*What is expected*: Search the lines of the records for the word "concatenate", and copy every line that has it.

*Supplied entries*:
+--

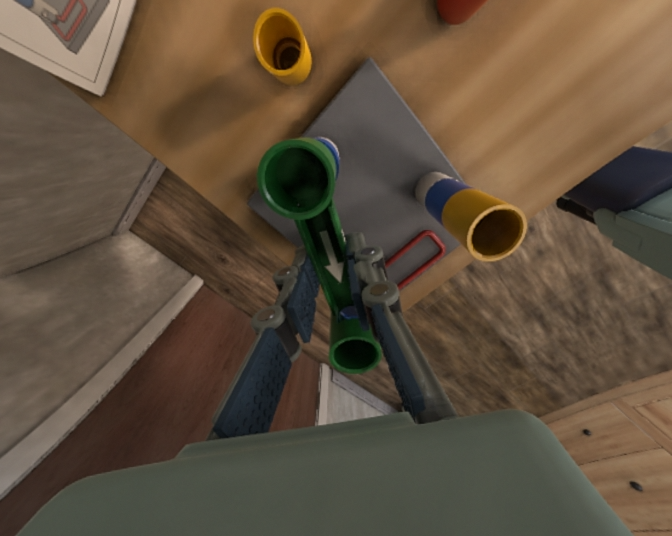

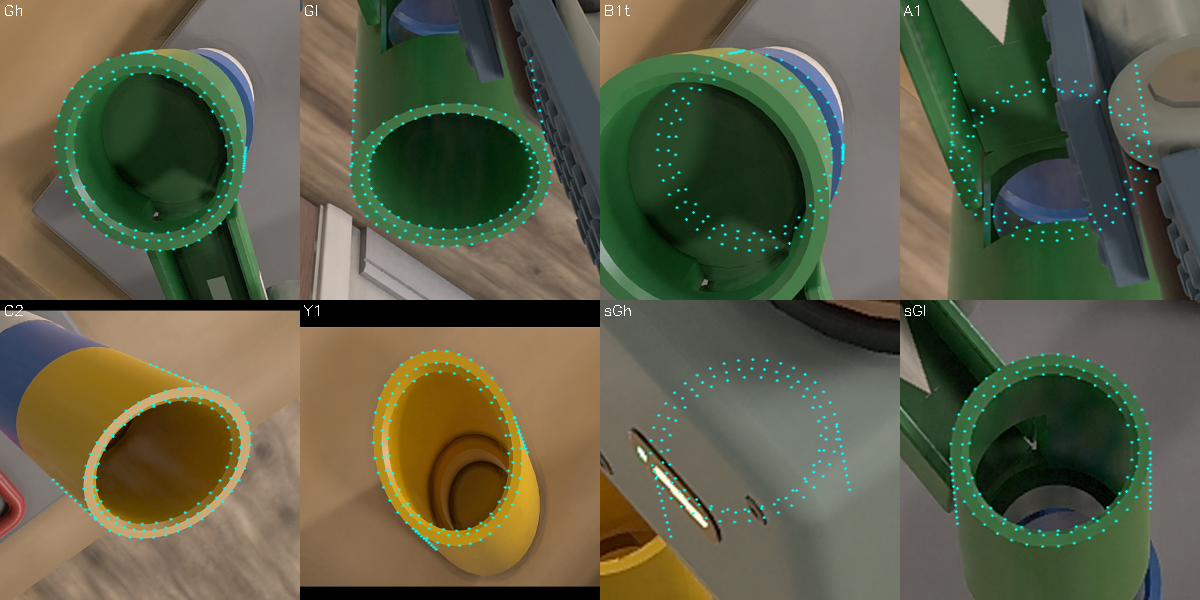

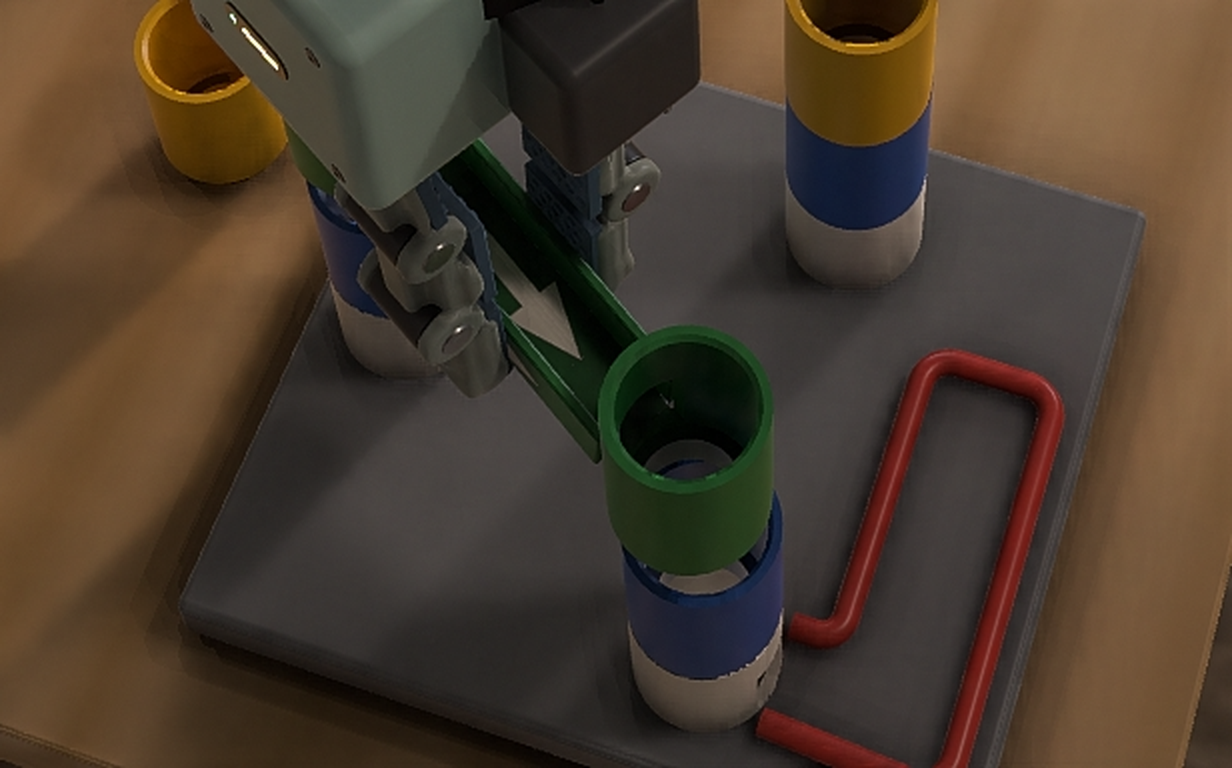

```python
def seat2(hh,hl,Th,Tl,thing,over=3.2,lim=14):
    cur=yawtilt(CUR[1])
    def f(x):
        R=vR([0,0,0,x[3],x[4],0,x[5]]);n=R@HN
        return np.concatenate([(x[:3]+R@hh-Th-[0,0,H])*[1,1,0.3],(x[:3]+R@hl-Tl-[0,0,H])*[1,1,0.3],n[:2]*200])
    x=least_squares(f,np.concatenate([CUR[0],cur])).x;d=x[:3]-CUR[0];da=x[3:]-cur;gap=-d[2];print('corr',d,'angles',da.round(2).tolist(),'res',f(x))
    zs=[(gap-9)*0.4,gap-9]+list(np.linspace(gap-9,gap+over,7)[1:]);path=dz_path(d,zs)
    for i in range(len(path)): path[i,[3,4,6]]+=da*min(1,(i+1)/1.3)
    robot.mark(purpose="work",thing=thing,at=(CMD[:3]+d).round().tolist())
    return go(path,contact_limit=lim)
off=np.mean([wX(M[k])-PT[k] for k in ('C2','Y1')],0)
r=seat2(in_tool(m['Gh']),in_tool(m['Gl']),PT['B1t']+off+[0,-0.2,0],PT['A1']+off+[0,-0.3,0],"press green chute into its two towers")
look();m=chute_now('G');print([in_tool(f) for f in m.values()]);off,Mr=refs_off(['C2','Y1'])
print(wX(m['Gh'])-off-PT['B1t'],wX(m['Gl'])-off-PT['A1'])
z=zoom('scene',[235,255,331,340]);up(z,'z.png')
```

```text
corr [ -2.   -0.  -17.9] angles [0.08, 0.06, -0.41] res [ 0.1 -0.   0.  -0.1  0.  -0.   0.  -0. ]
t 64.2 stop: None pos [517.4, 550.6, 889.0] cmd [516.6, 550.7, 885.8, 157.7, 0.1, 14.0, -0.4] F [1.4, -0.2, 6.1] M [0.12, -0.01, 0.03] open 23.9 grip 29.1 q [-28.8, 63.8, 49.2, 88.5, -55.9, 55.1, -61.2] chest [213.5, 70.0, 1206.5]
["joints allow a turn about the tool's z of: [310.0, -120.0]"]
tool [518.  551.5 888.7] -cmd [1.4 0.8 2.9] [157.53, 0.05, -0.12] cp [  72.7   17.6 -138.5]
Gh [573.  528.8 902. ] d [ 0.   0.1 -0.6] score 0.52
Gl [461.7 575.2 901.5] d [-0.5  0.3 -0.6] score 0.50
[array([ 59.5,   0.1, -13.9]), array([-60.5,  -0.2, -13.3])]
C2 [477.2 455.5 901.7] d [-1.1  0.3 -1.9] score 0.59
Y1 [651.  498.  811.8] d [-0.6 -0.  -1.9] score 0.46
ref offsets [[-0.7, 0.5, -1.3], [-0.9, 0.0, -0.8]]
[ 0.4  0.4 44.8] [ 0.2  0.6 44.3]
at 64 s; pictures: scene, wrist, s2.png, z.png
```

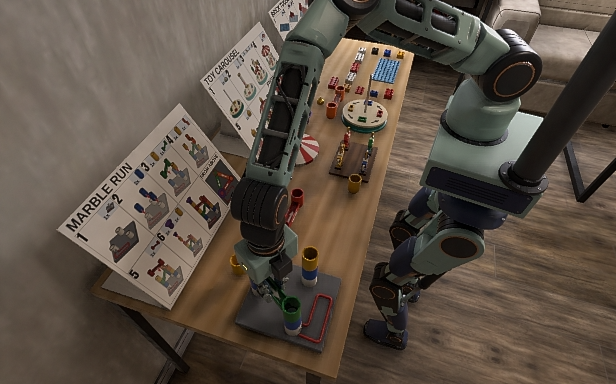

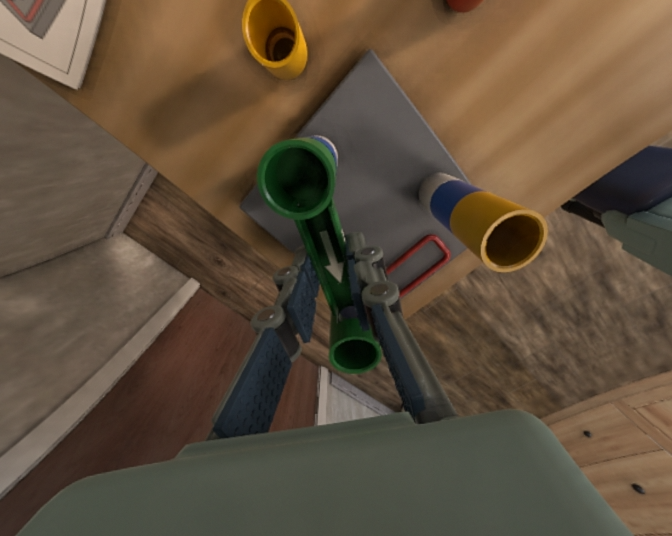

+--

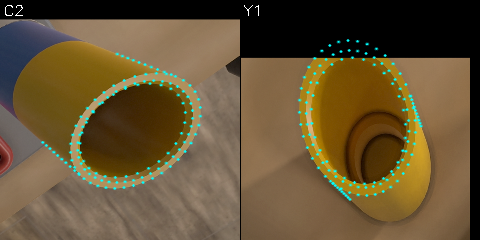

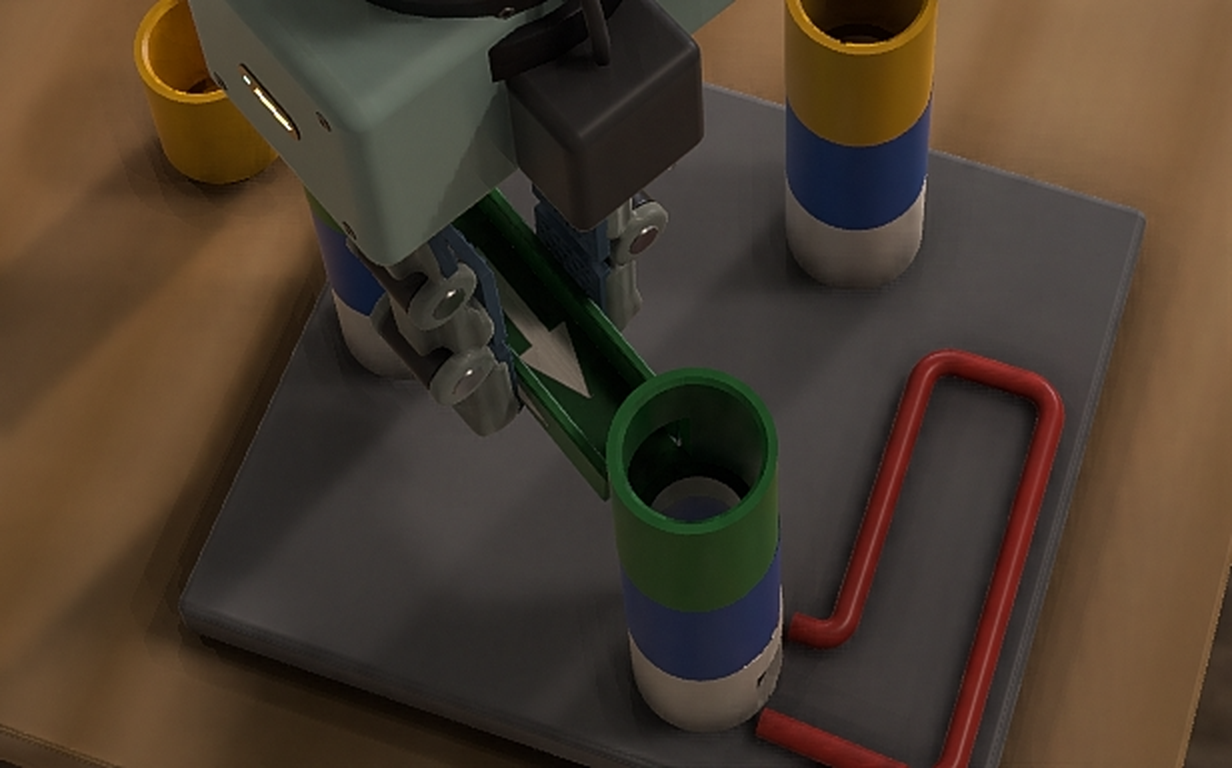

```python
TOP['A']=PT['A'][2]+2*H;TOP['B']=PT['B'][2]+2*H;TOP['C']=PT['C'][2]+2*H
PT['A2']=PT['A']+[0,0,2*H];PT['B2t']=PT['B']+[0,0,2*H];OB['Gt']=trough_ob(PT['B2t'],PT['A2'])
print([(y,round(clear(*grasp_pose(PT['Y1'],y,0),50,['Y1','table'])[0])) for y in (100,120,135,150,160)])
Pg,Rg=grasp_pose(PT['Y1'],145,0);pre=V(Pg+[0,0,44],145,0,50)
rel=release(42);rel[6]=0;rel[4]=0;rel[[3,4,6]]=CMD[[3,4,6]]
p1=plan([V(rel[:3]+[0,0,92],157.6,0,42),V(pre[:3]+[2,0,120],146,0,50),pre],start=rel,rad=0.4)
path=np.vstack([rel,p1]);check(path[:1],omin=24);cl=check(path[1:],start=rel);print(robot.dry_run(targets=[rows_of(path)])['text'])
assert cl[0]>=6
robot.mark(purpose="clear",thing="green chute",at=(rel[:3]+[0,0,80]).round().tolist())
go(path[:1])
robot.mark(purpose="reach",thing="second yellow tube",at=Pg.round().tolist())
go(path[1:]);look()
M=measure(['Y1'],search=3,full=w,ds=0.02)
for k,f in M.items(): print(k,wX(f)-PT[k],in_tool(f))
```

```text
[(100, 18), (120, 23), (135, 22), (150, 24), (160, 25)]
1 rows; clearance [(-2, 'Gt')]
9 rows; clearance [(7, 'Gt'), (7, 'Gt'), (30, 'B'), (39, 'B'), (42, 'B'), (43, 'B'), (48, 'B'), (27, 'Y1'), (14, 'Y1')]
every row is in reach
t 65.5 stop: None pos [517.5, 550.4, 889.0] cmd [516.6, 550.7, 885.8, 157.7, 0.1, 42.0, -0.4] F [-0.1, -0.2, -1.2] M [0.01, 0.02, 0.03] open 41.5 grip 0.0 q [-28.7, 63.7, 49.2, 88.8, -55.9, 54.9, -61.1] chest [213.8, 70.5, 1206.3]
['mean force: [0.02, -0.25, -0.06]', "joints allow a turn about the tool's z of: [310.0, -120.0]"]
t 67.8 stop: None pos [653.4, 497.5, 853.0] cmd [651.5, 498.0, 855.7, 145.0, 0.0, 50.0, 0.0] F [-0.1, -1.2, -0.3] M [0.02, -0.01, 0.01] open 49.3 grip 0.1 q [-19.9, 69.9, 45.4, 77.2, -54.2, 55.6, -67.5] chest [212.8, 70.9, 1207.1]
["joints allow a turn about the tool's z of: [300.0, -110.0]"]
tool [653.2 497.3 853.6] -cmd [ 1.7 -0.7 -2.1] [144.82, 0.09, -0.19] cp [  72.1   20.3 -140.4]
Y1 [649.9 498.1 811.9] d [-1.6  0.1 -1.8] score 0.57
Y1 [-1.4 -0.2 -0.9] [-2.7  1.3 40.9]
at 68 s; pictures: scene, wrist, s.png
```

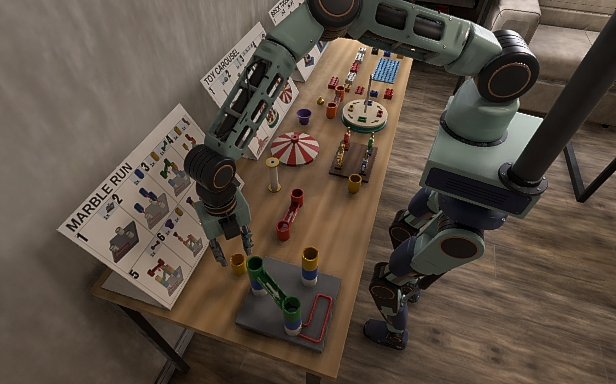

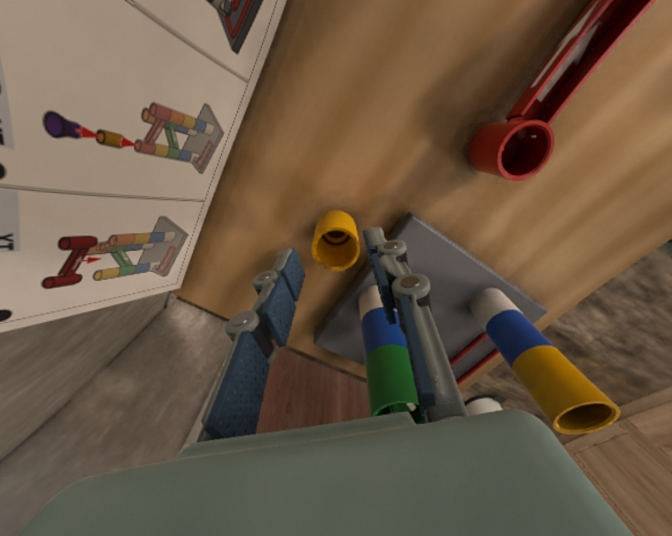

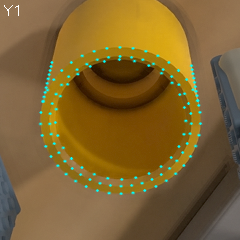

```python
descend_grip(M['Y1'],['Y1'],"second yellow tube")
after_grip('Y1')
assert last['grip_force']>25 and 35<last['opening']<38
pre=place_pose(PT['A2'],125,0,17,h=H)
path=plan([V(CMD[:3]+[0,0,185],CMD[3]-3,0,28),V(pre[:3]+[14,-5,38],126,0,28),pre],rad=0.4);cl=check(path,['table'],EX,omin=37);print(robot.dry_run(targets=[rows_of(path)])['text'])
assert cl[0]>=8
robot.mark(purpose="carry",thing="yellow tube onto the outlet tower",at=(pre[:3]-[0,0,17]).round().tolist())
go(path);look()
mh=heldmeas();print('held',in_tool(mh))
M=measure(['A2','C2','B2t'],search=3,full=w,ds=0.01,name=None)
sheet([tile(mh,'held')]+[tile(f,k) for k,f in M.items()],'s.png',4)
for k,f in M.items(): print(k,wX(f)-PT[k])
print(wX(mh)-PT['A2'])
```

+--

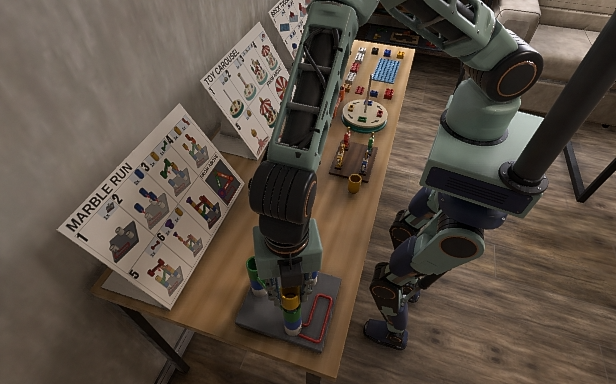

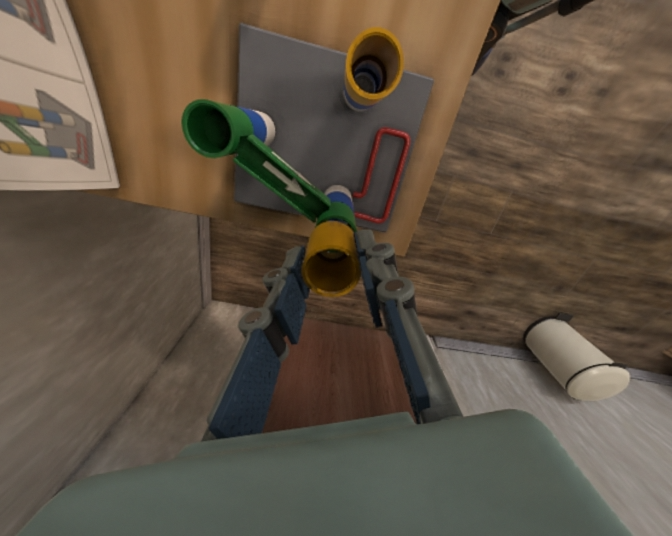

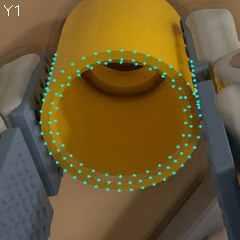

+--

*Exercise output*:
        return np.concatenate([(x[:3]+R@hh-Th-[0,0,H])*[1,1,0.3],(x[:3]+R@hl-Tl-[0,0,H])*[1,1,0.3],n[:2]*200])
    x=least_squares(f,np.concatenate([CUR[0],cur])).x;d=x[:3]-CUR[0];da=x[3:]-cur;gap=-d[2];print('corr',d,'angles',da.round(2).tolist(),'res',f(x))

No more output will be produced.